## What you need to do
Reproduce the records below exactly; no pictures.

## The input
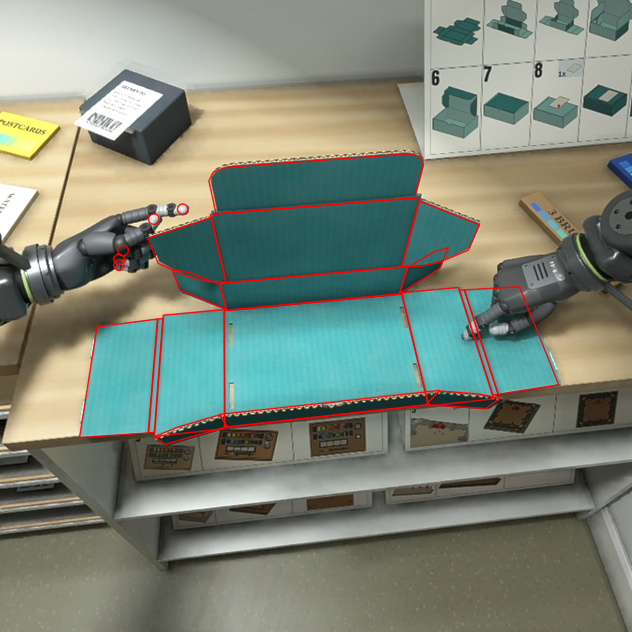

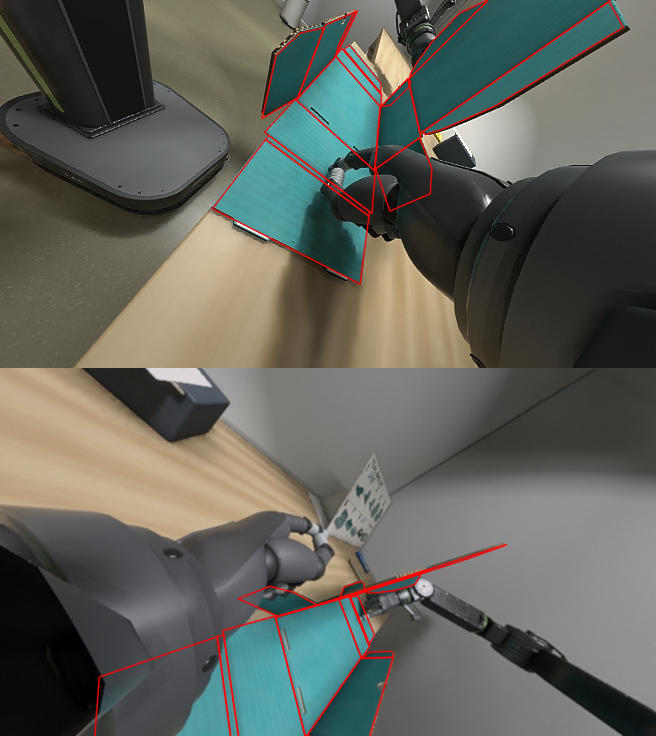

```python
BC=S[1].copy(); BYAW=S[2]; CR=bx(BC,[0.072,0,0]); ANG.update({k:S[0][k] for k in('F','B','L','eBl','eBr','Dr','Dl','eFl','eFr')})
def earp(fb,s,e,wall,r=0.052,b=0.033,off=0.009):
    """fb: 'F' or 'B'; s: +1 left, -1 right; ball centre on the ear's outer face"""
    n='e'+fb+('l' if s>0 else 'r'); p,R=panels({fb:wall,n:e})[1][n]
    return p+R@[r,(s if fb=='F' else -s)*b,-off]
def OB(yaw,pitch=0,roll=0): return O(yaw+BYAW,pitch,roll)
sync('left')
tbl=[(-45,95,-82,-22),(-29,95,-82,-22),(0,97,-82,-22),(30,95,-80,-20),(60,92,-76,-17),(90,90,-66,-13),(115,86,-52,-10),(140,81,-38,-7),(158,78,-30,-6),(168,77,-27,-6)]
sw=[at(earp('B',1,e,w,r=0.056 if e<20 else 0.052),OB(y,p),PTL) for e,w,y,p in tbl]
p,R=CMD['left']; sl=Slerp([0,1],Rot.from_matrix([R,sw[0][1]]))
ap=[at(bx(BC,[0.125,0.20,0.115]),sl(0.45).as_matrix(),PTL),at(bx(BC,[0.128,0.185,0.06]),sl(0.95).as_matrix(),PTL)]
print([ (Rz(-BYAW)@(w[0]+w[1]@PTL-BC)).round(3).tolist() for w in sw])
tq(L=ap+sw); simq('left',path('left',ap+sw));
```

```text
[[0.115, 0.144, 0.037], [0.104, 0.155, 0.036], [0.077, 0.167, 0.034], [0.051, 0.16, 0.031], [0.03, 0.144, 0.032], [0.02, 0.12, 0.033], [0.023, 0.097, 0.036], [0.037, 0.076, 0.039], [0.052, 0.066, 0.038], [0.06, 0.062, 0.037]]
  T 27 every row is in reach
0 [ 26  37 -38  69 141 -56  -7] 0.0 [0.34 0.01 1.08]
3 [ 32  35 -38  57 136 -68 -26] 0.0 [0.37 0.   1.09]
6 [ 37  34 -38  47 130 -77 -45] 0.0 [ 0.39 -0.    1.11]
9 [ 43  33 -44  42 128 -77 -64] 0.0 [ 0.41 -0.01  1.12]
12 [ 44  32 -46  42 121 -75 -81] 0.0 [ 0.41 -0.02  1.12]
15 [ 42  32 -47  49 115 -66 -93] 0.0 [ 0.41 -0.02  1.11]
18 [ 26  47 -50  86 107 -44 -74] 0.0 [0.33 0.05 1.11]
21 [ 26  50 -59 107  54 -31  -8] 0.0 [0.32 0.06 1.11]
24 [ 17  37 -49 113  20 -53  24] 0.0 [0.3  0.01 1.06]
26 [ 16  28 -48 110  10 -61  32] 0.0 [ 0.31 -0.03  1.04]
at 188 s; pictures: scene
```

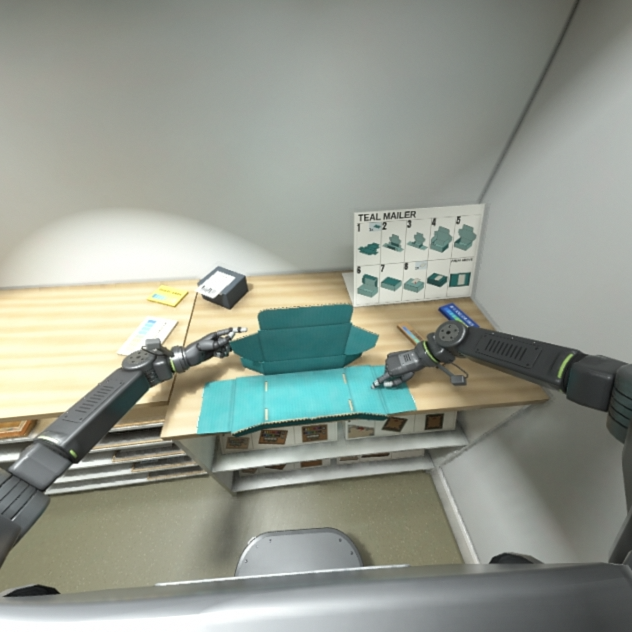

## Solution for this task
```python
BC=S[1].copy(); BYAW=S[2]; CR=bx(BC,[0.072,0,0]); ANG.update({k:S[0][k] for k in('F','B','L','eBl','eBr','Dr','Dl','eFl','eFr')})
def earp(fb,s,e,wall,r=0.052,b=0.033,off=0.009):
    """fb: 'F' or 'B'; s: +1 left, -1 right; ball centre on the ear's outer face"""
    n='e'+fb+('l' if s>0 else 'r'); p,R=panels({fb:wall,n:e})[1][n]
    return p+R@[r,(s if fb=='F' else -s)*b,-off]
def OB(yaw,pitch=0,roll=0): return O(yaw+BYAW,pitch,roll)
sync('left')
tbl=[(-45,95,-82,-22),(-29,95,-82,-22),(0,97,-82,-22),(30,95,-80,-20),(60,92,-76,-17),(90,90,-66,-13),(115,86,-52,-10),(140,81,-38,-7),(158,78,-30,-6),(168,77,-27,-6)]
sw=[at(earp('B',1,e,w,r=0.056 if e<20 else 0.052),OB(y,p),PTL) for e,w,y,p in tbl]
p,R=CMD['left']; sl=Slerp([0,1],Rot.from_matrix([R,sw[0][1]]))
ap=[at(bx(BC,[0.125,0.20,0.115]),sl(0.45).as_matrix(),PTL),at(bx(BC,[0.128,0.185,0.06]),sl(0.95).as_matrix(),PTL)]
print([ (Rz(-BYAW)@(w[0]+w[1]@PTL-BC)).round(3).tolist() for w in sw])
tq(L=ap+sw); simq('left',path('left',ap+sw));
```

```text
[[0.115, 0.144, 0.037], [0.104, 0.155, 0.036], [0.077, 0.167, 0.034], [0.051, 0.16, 0.031], [0.03, 0.144, 0.032], [0.02, 0.12, 0.033], [0.023, 0.097, 0.036], [0.037, 0.076, 0.039], [0.052, 0.066, 0.038], [0.06, 0.062, 0.037]]
  T 27 every row is in reach
0 [ 26  37 -38  69 141 -56  -7] 0.0 [0.34 0.01 1.08]
3 [ 32  35 -38  57 136 -68 -26] 0.0 [0.37 0.   1.09]
6 [ 37  34 -38  47 130 -77 -45] 0.0 [ 0.39 -0.    1.11]
9 [ 43  33 -44  42 128 -77 -64] 0.0 [ 0.41 -0.01  1.12]
12 [ 44  32 -46  42 121 -75 -81] 0.0 [ 0.41 -0.02  1.12]
15 [ 42  32 -47  49 115 -66 -93] 0.0 [ 0.41 -0.02  1.11]
18 [ 26  47 -50  86 107 -44 -74] 0.0 [0.33 0.05 1.11]
21 [ 26  50 -59 107  54 -31  -8] 0.0 [0.32 0.06 1.11]
24 [ 17  37 -49 113  20 -53  24] 0.0 [0.3  0.01 1.06]
26 [ 16  28 -48 110  10 -61  32] 0.0 [ 0.31 -0.03  1.04]
at 188 s; pictures: scene
```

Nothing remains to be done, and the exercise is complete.